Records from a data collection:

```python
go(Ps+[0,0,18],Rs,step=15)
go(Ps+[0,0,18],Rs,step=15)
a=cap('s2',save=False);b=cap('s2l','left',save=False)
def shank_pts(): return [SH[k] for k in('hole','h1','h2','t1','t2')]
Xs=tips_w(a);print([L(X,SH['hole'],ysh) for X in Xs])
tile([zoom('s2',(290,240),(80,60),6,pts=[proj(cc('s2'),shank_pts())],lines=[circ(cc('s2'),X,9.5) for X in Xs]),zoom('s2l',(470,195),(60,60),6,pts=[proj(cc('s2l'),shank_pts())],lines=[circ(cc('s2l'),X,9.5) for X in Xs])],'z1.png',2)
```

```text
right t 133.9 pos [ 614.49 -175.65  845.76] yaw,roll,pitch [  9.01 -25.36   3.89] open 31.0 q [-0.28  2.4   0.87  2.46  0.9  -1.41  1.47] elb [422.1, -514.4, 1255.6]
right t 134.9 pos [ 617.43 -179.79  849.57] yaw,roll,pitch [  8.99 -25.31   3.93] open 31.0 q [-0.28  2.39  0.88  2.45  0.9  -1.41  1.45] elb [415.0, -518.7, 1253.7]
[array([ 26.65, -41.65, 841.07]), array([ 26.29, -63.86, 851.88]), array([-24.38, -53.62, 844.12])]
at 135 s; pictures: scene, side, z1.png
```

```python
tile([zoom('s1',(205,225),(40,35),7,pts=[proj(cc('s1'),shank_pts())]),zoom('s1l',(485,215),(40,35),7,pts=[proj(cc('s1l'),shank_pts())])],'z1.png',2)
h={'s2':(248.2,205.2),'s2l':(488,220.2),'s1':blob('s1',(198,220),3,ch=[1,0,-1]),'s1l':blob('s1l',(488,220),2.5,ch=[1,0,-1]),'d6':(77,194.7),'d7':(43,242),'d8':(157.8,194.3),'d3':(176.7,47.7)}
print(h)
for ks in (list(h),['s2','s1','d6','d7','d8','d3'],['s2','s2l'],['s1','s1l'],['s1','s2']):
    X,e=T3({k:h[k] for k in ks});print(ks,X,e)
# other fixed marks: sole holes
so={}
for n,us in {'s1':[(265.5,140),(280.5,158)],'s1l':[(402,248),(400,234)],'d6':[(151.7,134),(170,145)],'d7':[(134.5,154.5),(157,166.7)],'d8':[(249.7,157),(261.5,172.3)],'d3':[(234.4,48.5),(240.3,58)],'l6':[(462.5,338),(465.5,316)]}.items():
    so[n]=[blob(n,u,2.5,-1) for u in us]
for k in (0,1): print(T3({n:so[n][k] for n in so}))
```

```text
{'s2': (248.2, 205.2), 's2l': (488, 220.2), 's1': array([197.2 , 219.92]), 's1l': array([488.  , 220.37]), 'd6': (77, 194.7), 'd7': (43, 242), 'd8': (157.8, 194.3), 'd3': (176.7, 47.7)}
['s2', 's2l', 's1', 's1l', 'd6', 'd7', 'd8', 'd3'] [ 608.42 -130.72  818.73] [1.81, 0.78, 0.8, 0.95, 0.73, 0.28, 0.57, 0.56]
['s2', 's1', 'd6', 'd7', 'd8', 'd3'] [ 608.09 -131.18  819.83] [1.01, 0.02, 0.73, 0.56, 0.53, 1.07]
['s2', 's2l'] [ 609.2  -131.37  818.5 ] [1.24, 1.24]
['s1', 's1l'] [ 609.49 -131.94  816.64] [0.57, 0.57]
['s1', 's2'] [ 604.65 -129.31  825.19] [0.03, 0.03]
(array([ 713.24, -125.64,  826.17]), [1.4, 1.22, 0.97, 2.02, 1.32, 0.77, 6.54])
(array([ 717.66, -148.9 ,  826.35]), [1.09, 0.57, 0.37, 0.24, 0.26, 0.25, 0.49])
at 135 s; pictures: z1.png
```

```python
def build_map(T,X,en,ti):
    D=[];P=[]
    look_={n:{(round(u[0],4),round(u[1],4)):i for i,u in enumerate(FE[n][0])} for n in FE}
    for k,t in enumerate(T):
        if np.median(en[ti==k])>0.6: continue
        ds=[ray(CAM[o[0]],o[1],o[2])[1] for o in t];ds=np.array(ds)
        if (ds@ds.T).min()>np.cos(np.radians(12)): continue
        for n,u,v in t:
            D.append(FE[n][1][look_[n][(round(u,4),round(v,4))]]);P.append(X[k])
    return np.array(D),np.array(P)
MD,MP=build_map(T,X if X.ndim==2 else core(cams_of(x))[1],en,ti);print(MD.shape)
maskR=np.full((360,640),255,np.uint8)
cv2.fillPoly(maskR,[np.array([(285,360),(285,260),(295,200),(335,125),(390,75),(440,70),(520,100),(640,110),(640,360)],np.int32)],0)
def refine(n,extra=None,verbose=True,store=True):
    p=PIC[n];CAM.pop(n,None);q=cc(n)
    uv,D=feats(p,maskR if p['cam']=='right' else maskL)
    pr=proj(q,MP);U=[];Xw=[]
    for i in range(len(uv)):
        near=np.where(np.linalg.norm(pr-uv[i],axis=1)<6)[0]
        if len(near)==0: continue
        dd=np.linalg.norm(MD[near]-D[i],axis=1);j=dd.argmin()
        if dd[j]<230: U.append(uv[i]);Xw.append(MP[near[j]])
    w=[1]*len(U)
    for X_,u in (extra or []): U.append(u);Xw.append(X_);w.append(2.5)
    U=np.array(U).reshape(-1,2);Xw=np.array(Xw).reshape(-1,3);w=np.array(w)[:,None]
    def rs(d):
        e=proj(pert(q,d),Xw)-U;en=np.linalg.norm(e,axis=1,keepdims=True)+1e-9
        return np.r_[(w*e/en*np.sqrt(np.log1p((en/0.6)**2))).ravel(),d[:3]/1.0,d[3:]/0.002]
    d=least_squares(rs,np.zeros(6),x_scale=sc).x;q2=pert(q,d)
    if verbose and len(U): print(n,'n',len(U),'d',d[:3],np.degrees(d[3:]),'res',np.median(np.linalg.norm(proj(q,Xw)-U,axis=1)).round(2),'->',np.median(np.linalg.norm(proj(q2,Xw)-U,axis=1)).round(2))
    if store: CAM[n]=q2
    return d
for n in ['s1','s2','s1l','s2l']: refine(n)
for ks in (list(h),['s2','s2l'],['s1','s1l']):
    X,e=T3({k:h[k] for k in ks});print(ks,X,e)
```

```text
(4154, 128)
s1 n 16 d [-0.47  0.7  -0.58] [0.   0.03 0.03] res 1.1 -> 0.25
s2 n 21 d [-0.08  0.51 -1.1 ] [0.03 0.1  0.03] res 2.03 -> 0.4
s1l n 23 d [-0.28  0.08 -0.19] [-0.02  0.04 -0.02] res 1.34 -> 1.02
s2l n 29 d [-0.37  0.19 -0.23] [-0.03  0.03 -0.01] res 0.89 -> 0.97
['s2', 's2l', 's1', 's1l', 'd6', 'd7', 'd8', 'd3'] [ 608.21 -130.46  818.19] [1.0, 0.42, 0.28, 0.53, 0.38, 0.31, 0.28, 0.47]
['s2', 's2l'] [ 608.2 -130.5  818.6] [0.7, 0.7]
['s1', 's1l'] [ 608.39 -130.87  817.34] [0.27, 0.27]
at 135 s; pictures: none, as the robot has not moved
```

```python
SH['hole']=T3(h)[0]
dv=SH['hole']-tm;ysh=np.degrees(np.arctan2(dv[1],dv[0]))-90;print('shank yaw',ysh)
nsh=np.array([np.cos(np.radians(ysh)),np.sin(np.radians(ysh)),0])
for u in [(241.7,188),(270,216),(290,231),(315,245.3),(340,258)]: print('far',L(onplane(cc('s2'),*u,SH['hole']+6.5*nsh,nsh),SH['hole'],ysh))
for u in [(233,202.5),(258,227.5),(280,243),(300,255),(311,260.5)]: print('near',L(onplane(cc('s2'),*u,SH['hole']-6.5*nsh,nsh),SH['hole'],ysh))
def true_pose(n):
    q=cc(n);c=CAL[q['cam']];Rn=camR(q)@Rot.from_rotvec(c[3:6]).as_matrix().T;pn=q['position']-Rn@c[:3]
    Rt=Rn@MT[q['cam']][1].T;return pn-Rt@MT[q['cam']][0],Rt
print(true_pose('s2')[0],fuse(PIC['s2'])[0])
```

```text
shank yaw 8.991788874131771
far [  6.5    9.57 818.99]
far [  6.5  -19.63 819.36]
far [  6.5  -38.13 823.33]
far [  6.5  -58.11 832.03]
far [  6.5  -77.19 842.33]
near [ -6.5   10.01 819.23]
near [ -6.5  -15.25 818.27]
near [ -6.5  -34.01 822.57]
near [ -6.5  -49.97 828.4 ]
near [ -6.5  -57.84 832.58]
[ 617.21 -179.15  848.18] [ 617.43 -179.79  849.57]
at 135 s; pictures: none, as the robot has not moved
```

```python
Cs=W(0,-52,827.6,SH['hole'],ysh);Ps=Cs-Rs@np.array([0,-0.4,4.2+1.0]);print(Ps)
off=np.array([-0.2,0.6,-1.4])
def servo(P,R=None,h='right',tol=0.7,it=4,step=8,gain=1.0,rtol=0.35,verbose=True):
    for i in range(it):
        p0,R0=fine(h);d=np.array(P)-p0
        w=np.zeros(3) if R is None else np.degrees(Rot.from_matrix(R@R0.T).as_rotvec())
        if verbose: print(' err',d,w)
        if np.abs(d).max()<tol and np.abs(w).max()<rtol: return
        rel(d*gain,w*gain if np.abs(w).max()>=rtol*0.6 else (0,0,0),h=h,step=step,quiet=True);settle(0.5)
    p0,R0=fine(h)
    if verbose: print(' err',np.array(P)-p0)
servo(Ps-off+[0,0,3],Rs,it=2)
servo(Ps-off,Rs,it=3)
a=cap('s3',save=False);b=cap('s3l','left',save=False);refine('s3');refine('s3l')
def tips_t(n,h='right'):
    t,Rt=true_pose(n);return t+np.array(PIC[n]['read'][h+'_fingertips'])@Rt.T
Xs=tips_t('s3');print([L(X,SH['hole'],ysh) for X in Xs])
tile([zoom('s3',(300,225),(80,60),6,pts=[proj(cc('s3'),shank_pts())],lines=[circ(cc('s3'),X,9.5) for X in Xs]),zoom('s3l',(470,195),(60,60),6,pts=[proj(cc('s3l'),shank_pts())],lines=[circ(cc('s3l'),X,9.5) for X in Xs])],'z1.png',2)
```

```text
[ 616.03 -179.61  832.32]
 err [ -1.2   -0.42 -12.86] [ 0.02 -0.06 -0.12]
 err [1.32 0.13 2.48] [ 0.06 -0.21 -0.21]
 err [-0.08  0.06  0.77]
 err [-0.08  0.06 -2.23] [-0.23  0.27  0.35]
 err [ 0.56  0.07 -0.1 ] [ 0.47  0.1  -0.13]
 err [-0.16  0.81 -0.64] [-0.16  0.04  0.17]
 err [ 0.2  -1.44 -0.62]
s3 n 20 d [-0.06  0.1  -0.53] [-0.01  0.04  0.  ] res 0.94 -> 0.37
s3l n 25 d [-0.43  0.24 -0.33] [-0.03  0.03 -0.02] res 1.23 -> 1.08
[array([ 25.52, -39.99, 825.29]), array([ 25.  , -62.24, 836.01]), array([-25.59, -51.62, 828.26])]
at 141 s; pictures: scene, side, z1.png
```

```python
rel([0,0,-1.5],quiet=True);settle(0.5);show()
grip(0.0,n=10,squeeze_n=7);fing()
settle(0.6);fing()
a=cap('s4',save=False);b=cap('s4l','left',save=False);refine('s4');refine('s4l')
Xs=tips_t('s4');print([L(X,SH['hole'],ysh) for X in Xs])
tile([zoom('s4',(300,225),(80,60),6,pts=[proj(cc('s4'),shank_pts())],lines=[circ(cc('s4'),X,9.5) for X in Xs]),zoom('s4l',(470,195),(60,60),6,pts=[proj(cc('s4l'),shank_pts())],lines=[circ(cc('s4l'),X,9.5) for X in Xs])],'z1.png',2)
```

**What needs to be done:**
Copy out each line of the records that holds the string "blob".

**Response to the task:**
h={'s2':(248.2,205.2),'s2l':(488,220.2),'s1':blob('s1',(198,220),3,ch=[1,0,-1]),'s1l':blob('s1l',(488,220),2.5,ch=[1,0,-1]),'d6':(77,194.7),'d7':(43,242),'d8':(157.8,194.3),'d3':(176.7,47.7)}
    so[n]=[blob(n,u,2.5,-1) for u in us]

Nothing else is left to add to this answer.